The Forgetfulness of the Daleks
As well as the Dalek incursions in ‘The Stolen Earth’ and ‘The Army of Ghosts’, there was another Dalek visitation of Earth in the ironically named ‘Remembrance of the Daleks’, which was set in 1963. During this adventure then-companion Ace points out she doesn’t remember anything about Daleks invading in the 1960s. The Doctor replies, “Do you remember the Zygon gambit with the Loch Ness Monster? Or the Yeti in the Underground?
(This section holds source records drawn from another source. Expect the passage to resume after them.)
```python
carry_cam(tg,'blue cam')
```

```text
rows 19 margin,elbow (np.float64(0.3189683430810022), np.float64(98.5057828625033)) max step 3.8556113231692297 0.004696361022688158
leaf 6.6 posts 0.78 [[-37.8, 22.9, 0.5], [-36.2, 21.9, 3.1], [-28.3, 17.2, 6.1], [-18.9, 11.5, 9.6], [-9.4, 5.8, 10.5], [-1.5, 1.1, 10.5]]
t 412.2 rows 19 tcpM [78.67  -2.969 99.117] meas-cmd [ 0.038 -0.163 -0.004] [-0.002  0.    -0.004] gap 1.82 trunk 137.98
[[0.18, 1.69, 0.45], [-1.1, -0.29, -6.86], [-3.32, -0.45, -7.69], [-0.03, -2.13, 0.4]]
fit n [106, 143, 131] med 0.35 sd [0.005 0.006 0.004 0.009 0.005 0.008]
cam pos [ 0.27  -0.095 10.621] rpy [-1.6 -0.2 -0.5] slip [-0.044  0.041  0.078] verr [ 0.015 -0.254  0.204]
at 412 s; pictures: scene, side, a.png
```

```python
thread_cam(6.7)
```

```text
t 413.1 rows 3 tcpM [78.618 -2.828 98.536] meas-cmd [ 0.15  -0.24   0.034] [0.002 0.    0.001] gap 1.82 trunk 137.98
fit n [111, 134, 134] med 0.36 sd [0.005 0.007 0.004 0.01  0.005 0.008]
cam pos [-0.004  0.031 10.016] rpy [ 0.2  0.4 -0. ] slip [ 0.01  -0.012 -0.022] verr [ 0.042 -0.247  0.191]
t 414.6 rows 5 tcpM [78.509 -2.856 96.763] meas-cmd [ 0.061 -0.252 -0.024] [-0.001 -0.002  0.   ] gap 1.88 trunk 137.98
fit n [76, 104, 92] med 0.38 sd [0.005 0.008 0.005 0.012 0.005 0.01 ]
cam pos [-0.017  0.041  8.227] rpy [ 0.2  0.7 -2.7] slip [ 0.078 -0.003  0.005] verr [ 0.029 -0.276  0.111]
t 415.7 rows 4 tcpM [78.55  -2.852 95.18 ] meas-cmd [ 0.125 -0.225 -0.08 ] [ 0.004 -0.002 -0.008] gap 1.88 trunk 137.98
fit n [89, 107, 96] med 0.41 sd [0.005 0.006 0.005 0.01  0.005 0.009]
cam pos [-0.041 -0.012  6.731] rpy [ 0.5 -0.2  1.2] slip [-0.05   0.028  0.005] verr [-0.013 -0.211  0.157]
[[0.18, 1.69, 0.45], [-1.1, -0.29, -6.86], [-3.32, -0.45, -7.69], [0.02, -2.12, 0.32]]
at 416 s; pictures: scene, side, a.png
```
Your species has an amazing capacity for self-deception.” Likewise, nobody remembers dinosaurs invading London, or the other time shop window dummies came to life and started killing people, or when the Earth encountered its exact twin. Without any cracks in time hanging around, Doctor Who falls back on an old staple of fantasy and sci-fi- that humans just ignore anything that doesn’t fit into their worldview. As we’ve already mentioned, this turns up a couple of times in the new series as well. In ‘In the Forest of the Night’, the entire planet is overnight covered in forest for reasons that we’re not going to go into too closely because that story’s a bit of an embarrassment to be honest. As the forest disappears at the end of the story the Doctor says it will be forgotten outside of fairy stories, because that’s “a human superpower”. It can even work two-way. In ‘The Lie of the Land’, the entire Earth is taken over by the gross-looking and mysterious “monks”. Using a psychic link, the monks convince humanity that not only are they humanity’s generous benefactors, but also that the monks have always been here, guiding human evolution. This is of course a lie, as the monks are actually one of the very few aliens not to have guided human evolution at some point. Which, if you think about it, is a Doctor Who story in itself. Imagine being an alien visiting Earth. Humanity must seem like the Silence, but in reverse- as soon as they stop looking at you they forget you exist. The Doctor really ought to take a look at that some time.